Folha de S. Paulo


Recorrência de ataques terroristas em Londres estimula paranoia

As imagens aéreas pareciam tiradas de um filme de ficção: em plena Black Friday, no último dia 24, um dos principais cruzamentos do comércio de rua de Londres estava vazio, cercado pela polícia.

Relatos de um tiroteio, possível ataque terrorista, geraram pânico e correria na região de Oxford Circus. Um mês antes, um acidente de trânsito em frente ao Museu de História Natural também gerou alertas de possível ataque. Nos dois casos, a preocupação acabou se revelando exagerada, e não houve confirmação de atentado.

Daniel Leal-Olivas - 24.nov.2017/AFP
Policiais fortemente armados cercam região da Oxford Circus, em Londres, após alarme falso de ataque
Policiais fortemente armados cercam região da Oxford Circus, em Londres, após alarme falso de ataque

Durante um ano em que o Reino Unido foi alvo de cinco grandes ataques terroristas, com ao menos 35 mortos, Londres vive um clima de preocupação e alerta que em alguns momentos parece beirar a paranoia.

Boatos de possíveis ataques agora têm potencial de gerar correria e medo, numa cidade que se orgulhava da frieza e da capacidade de continuar a vida normal apesar de ameaças. A segurança se tornou mais ostensiva em Londres, uma realidade completamente diferente da que havia na cidade até poucos anos antes.

A sensação de ansiedade agora é visível por todos os lados. Policiais armados com metralhadoras, uma cena rara até alguns meses atrás, podem ser vistos em estações de trem ou mesmo nas ruas.

Entradas de shows agora têm revista cuidadosa, e algumas casas de espetáculo, como o O2, em Greenwich, não permitem a entrada de mochilas. No Alexandra Palace, que recebe apresentações de bandas de rock, seguranças escolhiam pessoas do público para passar por revista mais detalhada.
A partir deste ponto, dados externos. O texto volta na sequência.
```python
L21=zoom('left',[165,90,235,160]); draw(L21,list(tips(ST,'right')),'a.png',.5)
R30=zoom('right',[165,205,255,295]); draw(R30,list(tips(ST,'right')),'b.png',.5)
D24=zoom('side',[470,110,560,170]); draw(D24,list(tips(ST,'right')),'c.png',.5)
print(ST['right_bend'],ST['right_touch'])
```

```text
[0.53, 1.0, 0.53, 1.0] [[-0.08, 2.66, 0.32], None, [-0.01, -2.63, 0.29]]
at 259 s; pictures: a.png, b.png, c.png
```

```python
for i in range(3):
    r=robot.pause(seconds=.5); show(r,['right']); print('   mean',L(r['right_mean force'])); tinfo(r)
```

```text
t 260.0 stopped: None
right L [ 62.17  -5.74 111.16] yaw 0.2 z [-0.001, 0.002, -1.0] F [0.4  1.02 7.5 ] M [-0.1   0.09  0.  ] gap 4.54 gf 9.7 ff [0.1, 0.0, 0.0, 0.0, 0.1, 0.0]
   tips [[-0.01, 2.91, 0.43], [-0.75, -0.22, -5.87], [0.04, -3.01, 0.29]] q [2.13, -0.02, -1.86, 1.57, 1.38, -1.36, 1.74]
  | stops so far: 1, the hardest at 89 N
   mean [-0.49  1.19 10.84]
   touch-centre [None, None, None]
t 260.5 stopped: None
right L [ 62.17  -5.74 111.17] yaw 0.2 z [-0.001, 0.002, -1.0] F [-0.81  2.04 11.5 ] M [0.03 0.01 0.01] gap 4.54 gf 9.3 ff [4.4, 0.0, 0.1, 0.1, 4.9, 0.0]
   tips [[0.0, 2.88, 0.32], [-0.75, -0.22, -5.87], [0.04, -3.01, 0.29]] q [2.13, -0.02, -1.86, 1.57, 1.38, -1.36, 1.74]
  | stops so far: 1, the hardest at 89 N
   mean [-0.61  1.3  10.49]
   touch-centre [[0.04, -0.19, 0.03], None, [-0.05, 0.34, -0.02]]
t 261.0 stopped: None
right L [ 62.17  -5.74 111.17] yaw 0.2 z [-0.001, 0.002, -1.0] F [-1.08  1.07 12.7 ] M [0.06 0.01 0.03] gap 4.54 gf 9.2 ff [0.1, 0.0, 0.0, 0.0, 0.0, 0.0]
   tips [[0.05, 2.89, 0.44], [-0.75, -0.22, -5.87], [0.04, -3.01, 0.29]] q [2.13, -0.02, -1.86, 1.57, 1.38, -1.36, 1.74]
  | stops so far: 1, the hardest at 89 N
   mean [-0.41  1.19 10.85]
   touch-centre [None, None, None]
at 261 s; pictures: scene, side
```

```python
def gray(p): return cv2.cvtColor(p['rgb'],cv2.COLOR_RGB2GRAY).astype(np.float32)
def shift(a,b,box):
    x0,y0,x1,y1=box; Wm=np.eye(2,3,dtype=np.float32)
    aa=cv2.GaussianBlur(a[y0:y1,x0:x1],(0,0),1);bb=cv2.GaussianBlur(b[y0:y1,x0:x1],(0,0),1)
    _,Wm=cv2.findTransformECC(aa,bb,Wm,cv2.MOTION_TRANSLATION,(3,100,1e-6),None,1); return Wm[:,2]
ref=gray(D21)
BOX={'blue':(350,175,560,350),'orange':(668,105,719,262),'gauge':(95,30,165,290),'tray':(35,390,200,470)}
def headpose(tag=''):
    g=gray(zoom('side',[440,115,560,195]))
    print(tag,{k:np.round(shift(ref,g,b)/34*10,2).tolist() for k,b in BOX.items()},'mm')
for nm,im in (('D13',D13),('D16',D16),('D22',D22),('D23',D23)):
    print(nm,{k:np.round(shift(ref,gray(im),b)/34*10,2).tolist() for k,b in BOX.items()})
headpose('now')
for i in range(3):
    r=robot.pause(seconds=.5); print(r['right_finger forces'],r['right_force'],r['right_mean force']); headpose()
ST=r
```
Até mesmo no Winter Wonderland, a feira de Natal do Hyde Park que antes era completamente aberta, agora tem entradas controladas e revista de bolsas dos visitantes.

NOVA PAISAGEM

A preocupação também mudou a paisagem londrina. Barreiras de metal e concreto foram instaladas em pontes e entradas de parques e locais com aglomeração de público —uma tentativa de evitar ataques com veículos, como os registrados em Nice, Berlim e Barcelona.

Segundo o psiquiatra Neil Greenberg, entretanto, a ideia de que o Reino Unido vive um momento de "medo do terror" é exagero, e o alerta que está ligado pode ser saudável para evitar ataques.

"Os londrinos estão um pouco mais alertas e menos propensos a ignorar suspeitas do que teriam sido há um ano. Se isso é uma coisa boa ou ruim depende do seu ponto de vista", afirmou à Folha o psiquiatra.

Professor de saúde mental no King's College de Londres, Greenberg é especializado em temas ligados a trauma e segurança relacionados a questões militares e de defesa.

Para ele, é importante distinguir entre uma vigilância elevada, natural após os recentes incidentes como os registrados neste ano, e o que ele chama de "medo, hipersensibilidade ou ansiedade potencialmente patológicos".

Ele diz acreditar que Londres não está nesse nível preocupante. "As pessoas estão indo trabalhar, vão a shows e eventos esportivos, vão às compras", afirma.

A ressalva do pesquisador é um reconhecimento de que há uma diferença entre o alerta da população, que continua vivendo normalmente, e aquele do governo e dos sistemas de segurança do Reino Unido, agindo de forma preventiva para evitar novos ataques terroristas.

É o alerta oficial que se percebe na vigilância ostensiva e no esvaziamento de locais suspeitos de serem alvos de ataques. A população reage com medo a essas situações, mas no geral continua vivendo normalmente.

Segundo Greenberg, o melhor caminho para controlar a ansiedade é deixar o tempo passar sem que maiores incidentes voltem a acontecer. Ele ressalta, entretanto, que um certo grau de ansiedade, desde que não seja incapacitante, pode não ser uma coisa ruim.

"Os londrinos devem estar vigilantes, pois podem ajudar a prevenir futuros incidentes ou, pelo menos, limitar o impacto deles."